扑通一声跳下水,管他后事如何,救人要紧。
…………
我站在岸边,浑身湿透,湖水冰冷刺骨,冷得我止不住的颤抖。定定看着眼前这个被自己救上来女孩,后怕不已。地上的人昏迷不醒,憋得青紫的脸,乌乌的嘴皮,一副奄奄一息的模样。我深吸口气,慢慢蹲下身去用手探了探她的鼻息。
“姑娘,姑娘……你醒醒。”
叫了半天,地上的人没有反应,使劲拍脸也不奏效。

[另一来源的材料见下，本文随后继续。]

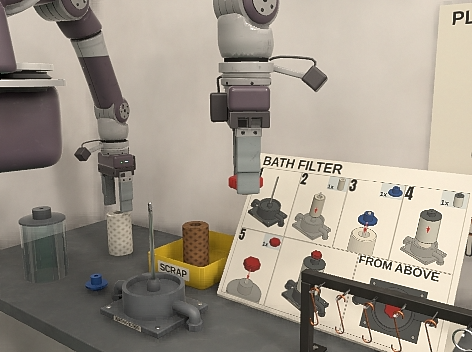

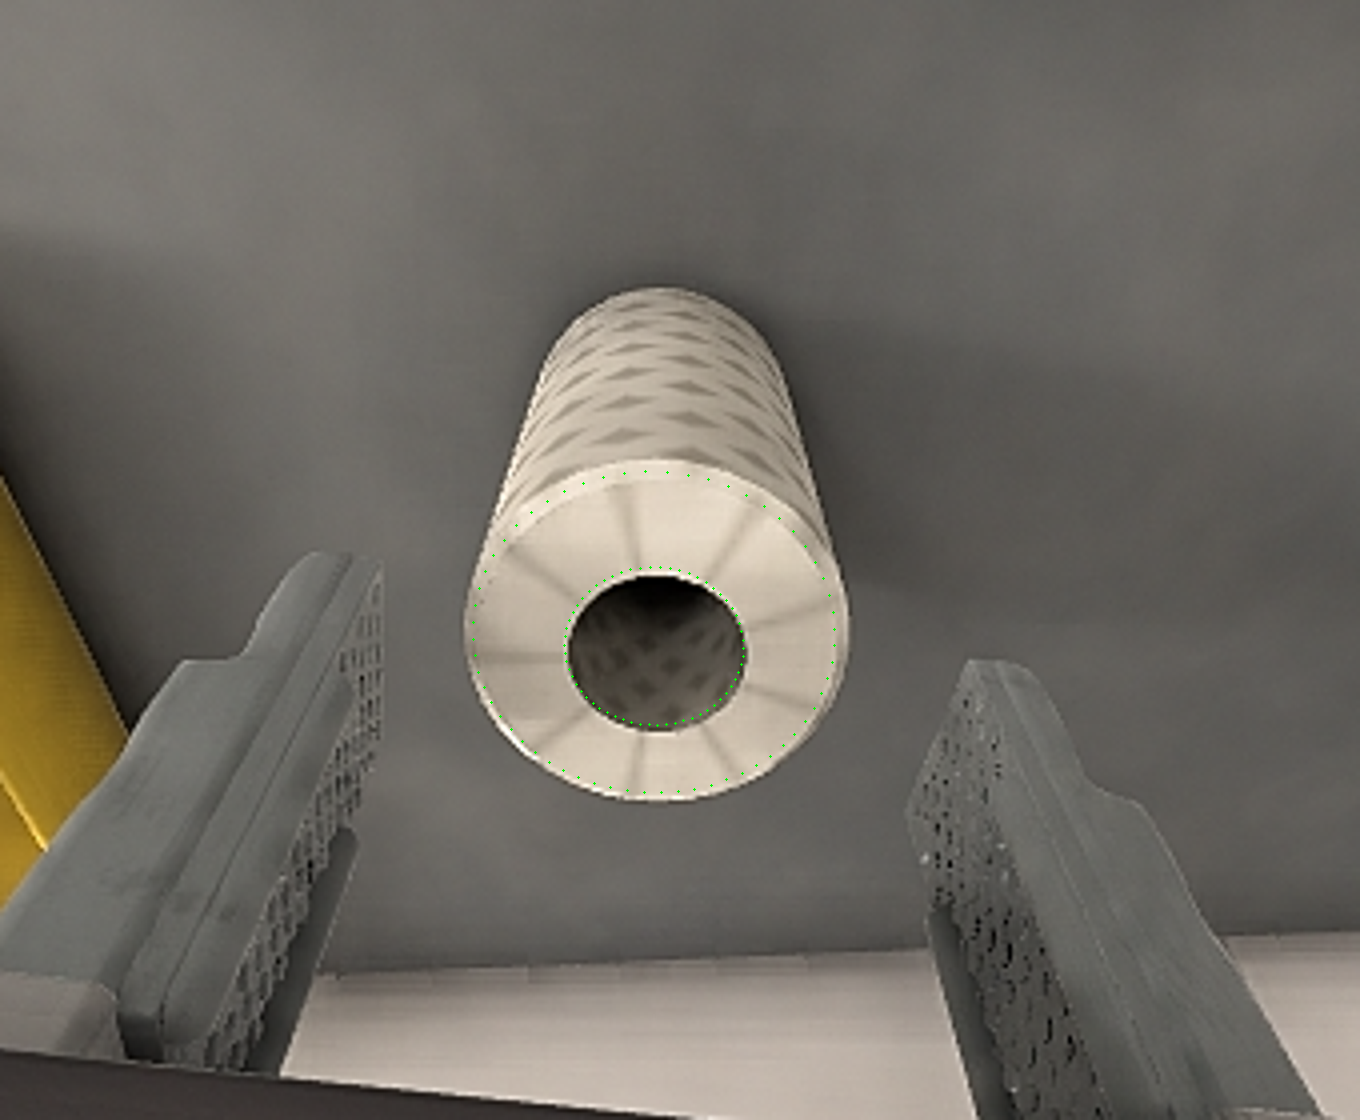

瞧着眼前这要死不活的人,我一时间慌了手脚,愣在原地不知该怎么办才好。无神中,倒也费劲儿扯出一丝清明,想起以往看过的戏本子里,里头的女主落水被溺着时,里面的男主好像是嘴对着嘴送过气救人,然后按压溺水者的胸部逼出胸腔积水来着。思虑片刻,左右是顾不得太多了,反正死马当成活马医,试试无妨。思及此,便模拟两可的操行起来。
吞下肚去的水倒是被挤压出来不少,只是这嘴~如何都下不去,挣扎许久,正要实行此方案时,地上的人却突然睁开了眼睛。
“噗~”一声,吐出一口浊水全喷我脸上,一瞬却又昏了过去。
我面无表情的抹了把脸,叹了口气:“算了,不跟个刚从鬼门关回来的人计较。”
悬着的心终于落地,横竖人是救活了。好一番折腾,早已累得要死,两脚一伸瘫坐在地上大喘气,这才有机会好好打量一下地上的人。
这女孩穿着淡粉色的锦衣,模样说不上多好看,倒也挺清秀的,看穿着打扮,应该也是南瞻中的贵族女子,怎会无端端来这展华宫来?不过这展华宫也是没遮拦,恁地什么人都能进来。
正打量之中,远处适时地跑来朵步和花抚,我俩身后还跟着两个侍女打扮的面生女子,乍一看地上的女孩儿全傻眼了。
两个侍女未作迟疑,扑通就跪了下来,扯起袖子嚎啕痛哭,不住地摇着地上的人。